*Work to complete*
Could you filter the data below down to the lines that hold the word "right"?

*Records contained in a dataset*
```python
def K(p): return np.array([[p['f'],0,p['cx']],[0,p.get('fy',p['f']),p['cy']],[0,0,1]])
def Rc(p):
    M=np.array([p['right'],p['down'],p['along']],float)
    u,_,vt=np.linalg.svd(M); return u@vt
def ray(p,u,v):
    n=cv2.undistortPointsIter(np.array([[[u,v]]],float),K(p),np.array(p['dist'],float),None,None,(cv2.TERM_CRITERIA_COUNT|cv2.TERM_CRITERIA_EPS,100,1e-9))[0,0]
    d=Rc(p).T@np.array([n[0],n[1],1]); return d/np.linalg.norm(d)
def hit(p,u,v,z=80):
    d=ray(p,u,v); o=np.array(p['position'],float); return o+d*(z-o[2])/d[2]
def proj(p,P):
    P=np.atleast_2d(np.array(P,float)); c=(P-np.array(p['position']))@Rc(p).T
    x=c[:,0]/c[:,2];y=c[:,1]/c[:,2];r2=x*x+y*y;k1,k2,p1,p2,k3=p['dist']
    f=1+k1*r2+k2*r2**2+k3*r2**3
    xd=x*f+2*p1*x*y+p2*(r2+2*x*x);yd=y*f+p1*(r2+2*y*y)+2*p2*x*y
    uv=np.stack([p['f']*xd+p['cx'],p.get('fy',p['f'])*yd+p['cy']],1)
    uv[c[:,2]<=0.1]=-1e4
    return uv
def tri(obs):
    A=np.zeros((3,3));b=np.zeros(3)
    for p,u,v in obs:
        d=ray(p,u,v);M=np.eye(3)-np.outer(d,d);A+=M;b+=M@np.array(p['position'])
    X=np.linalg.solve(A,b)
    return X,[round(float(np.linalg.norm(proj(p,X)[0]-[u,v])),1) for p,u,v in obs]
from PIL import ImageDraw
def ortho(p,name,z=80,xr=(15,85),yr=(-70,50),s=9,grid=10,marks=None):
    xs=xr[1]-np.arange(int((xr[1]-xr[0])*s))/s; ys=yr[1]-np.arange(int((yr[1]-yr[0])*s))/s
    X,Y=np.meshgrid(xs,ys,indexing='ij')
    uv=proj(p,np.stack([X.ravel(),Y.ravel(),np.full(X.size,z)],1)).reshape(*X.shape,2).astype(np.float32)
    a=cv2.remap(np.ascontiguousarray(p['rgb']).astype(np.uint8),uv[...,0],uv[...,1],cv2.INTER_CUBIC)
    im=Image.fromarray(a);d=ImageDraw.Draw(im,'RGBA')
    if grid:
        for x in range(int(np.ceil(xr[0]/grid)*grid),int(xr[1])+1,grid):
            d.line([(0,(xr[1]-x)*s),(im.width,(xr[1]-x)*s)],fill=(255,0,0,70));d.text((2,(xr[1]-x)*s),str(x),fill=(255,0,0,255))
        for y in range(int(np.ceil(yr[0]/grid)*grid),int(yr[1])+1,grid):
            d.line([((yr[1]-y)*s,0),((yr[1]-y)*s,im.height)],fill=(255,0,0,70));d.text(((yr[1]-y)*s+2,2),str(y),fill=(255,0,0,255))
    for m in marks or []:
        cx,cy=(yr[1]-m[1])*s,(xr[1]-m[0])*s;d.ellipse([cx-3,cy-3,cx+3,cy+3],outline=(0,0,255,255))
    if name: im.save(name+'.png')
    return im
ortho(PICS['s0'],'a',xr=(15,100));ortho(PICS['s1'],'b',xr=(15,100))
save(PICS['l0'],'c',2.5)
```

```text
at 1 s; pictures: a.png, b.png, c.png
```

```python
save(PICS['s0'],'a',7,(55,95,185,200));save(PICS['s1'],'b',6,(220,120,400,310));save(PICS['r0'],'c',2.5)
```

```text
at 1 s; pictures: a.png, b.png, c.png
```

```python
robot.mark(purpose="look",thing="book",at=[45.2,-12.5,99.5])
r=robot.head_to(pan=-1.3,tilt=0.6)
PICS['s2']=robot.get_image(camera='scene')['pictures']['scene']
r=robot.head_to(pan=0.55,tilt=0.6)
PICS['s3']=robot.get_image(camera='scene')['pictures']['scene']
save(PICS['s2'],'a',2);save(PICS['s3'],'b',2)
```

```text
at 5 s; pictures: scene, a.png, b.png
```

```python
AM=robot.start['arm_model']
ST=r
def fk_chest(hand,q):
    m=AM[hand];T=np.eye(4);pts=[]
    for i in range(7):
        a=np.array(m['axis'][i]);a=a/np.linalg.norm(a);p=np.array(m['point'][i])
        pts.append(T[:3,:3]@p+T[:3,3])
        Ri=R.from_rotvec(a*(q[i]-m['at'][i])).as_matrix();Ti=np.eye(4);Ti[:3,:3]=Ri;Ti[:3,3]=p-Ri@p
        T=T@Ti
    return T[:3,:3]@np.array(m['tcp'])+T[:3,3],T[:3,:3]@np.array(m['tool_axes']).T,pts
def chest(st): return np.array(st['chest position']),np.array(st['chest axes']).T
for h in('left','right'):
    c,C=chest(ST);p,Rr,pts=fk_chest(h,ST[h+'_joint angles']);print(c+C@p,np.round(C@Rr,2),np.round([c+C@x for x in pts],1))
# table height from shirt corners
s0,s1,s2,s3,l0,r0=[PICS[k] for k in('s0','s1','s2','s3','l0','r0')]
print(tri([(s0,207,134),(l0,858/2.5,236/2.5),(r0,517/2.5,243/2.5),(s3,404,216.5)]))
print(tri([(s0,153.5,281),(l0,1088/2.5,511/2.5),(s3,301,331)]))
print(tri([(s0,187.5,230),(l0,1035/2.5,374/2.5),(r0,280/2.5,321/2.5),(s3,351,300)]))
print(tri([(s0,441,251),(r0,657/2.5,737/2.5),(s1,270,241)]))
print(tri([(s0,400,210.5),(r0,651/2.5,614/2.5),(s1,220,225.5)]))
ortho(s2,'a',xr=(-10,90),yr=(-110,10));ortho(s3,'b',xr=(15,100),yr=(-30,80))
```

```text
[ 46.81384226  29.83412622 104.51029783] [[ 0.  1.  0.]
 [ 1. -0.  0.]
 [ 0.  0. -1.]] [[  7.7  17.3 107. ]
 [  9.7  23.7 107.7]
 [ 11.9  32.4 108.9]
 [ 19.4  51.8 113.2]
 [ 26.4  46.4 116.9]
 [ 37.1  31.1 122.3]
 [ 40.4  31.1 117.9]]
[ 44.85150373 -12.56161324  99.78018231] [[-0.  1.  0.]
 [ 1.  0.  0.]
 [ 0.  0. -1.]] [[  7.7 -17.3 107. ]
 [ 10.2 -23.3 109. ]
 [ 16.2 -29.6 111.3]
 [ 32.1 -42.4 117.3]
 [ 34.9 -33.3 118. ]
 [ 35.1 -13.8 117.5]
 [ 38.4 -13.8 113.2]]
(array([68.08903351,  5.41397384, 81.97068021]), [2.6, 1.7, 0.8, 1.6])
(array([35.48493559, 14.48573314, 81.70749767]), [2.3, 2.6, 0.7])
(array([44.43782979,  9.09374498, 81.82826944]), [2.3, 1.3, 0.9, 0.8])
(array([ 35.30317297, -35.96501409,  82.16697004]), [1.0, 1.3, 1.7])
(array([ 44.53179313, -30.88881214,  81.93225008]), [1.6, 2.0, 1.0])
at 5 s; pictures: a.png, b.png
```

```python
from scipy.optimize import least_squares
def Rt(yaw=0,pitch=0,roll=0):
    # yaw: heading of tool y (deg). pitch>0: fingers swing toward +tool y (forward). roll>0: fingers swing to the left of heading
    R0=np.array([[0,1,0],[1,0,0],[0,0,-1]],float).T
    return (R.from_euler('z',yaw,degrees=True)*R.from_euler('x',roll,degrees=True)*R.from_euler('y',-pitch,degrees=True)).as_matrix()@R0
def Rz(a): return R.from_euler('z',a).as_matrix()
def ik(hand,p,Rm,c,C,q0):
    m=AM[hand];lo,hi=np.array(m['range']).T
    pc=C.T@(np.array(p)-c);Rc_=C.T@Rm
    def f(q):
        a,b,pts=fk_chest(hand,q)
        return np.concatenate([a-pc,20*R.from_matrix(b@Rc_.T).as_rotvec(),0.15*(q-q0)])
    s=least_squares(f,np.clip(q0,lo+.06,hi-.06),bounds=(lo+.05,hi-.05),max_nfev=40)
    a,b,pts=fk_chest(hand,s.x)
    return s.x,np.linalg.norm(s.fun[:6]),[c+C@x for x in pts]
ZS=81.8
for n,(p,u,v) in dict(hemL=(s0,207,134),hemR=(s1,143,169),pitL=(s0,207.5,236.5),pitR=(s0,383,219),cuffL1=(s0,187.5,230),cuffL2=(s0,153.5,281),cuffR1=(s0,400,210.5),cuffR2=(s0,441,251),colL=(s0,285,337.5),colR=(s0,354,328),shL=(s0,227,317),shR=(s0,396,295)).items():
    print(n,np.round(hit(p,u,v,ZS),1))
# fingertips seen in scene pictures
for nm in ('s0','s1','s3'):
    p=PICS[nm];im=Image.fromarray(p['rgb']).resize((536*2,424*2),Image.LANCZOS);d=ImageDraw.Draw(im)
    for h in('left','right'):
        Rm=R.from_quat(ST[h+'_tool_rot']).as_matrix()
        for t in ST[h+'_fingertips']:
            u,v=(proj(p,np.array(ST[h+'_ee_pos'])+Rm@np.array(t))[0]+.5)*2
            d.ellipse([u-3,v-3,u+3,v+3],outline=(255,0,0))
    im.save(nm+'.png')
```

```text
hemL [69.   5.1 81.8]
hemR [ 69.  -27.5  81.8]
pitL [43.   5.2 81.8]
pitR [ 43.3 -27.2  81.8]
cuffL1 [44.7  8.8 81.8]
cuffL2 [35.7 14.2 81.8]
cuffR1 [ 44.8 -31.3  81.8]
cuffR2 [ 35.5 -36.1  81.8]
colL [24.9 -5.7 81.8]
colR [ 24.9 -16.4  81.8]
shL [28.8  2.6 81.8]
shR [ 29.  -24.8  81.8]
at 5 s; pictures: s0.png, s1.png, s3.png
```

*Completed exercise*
    M=np.array([p['right'],p['down'],p['along']],float)
for h in('left','right'):
    for h in('left','right'):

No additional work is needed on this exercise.